Course: Dinner, Main

Cuisine: French 

Prep Time: 15 minutes

Cook Time: 1 hour 15 minutes

Total Time: 1 hour 30 minutes 

Servings: 4 

Calories: 1216 kcal

INGREDIENTS
1 tbsp
olive oil
1/2 lb
pork belly cut into half-inch pieces
2 lbs
chicken thighs bone-in, skin on
As required
Salt
As required
Black Pepper
1 lb
turkey sausage
1 large
onion diced
1 tsp ground clove
ground clove
4 cloves
garlic minced
3
carrots peeled and chopped into 1 inch pieces
2
stalks of celery chopped into 1 inch pieces
2
bay leaves
32 oz
chicken stock
4-15 oz
cans of white cannellini beans (drained)
1/4 cup
fresh parsley chopped
1 bunch
thyme 12 pieces (tied)
PREPARATION

  1. Preheat the oven to 300 degrees Fahrenheit.

  2. Season the skin sides of the chicken with kosher salt and black pepper. Remove from the mix.

  3. Brown the pork belly pieces in a large skillet over medium-high heat with the oil.
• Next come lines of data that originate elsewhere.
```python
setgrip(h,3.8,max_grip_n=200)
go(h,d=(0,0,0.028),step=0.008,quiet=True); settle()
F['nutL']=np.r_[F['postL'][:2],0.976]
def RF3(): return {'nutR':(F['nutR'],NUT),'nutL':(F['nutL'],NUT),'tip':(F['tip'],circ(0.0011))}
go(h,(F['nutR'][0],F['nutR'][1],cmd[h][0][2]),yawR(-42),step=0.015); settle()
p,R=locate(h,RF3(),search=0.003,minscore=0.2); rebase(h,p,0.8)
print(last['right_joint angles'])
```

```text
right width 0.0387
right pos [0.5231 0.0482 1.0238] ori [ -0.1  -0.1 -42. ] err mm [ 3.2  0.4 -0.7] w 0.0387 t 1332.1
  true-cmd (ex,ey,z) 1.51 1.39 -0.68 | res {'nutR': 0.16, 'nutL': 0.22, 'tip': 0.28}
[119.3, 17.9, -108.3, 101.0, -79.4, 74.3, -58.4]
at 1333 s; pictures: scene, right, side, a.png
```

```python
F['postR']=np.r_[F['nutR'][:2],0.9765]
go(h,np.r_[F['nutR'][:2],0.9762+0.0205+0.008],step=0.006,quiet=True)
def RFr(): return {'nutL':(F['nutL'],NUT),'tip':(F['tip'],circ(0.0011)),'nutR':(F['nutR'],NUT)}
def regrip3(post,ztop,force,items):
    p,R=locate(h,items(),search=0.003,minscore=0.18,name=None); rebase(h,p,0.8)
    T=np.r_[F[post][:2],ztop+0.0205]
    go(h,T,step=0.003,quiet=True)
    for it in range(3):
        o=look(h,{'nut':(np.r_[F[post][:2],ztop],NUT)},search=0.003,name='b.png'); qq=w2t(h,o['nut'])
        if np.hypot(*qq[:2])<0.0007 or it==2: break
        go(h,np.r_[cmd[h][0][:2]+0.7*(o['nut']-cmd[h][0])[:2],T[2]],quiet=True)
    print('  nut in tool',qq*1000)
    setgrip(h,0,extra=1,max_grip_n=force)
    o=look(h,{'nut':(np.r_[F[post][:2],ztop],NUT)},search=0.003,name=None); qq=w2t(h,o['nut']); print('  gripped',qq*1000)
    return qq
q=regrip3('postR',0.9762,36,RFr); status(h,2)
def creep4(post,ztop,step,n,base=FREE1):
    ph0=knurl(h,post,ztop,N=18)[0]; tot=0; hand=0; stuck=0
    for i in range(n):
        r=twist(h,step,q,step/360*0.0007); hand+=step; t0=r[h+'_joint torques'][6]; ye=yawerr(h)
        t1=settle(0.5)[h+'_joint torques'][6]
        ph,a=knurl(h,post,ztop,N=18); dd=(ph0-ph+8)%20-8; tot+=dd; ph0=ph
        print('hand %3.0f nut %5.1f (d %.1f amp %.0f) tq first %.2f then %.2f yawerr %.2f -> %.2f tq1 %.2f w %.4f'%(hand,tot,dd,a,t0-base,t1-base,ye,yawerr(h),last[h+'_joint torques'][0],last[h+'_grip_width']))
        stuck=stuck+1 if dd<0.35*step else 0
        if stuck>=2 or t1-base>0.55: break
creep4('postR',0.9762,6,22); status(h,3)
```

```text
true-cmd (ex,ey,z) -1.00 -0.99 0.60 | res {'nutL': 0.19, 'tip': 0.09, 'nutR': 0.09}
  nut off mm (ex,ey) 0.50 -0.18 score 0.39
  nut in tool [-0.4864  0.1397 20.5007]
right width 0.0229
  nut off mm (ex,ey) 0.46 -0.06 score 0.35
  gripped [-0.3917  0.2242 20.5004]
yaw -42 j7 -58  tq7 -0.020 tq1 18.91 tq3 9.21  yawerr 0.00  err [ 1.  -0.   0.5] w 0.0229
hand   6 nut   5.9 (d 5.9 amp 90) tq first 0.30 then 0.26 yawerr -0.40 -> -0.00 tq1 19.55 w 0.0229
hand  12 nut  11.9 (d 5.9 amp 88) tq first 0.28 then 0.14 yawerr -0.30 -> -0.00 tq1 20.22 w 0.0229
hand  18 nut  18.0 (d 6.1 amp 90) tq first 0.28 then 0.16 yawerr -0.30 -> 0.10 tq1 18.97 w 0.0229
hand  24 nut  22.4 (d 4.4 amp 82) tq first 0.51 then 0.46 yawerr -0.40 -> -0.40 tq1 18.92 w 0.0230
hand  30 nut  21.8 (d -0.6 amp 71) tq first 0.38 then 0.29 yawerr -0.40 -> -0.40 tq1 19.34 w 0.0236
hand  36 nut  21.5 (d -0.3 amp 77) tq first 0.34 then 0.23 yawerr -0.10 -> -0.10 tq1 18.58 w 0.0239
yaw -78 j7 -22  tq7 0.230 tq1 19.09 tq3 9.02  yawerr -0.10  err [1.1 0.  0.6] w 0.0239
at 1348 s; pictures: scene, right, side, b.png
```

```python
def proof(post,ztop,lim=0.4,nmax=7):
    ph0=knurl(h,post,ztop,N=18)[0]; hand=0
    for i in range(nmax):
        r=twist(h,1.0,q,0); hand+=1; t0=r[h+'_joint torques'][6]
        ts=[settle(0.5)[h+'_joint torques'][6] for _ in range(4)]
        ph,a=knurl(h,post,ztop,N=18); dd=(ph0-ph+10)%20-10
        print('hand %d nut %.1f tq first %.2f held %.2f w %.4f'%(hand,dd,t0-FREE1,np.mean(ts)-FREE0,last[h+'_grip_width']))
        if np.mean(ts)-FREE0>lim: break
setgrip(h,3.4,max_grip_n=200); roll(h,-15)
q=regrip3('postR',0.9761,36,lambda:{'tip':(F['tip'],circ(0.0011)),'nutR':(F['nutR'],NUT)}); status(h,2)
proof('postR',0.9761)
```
Remove with a slotted spoon when golden brown and crispy, and set aside.

  4. Cook the skin side of the chicken thighs for several minutes until golden brown. Brown the opposite side of the meat. Set aside after removing from the skillet.

  5. In a separate skillet, brown the sausages on both sides. Remove the assist and place it in the proper position.

  6. Cook for several minutes with the onion in the skillet. Using salt and pepper, season to taste. Cook for another minute with the garlic and ground cloves. Cook, scraping up any browned bits from the bottom of the pan, for 3 minutes with the celery and carrots.

  7. In a large roasting pan, Dutch oven, or casserole dish, spread out the sautéed vegetables. Combine the beans and chicken stock in a large mixing bowl. Then, mashing them into the beans and veggies, add the cooked meats and any pan juices. Add the bay leaves and thyme bundle.

  8. Cook for 1 hour and 15 minutes, uncovered.

  9. Remove the bay leaves and thyme bundle. Season with salt and pepper to taste. On each plate, arrange a piece of chicken, a sausage, and a scoop of beans and veggies. Serve with crusty French bread and chopped parsley on top.


#TIP: Use canned white beans instead of making a batch (although feel free to do so), chicken thighs instead of a duck because they're more readily available, and the rendered fat is used to pan fry spicy turkey sausages for flavor and the pork belly pieces after pan-frying the chicken with the skin on.


What can I serve with french cassoulet?


FARM2COOK recommends you serve with sliced french bread toasted or salad filling.


Have you tried the recipe? Share us your feedback below.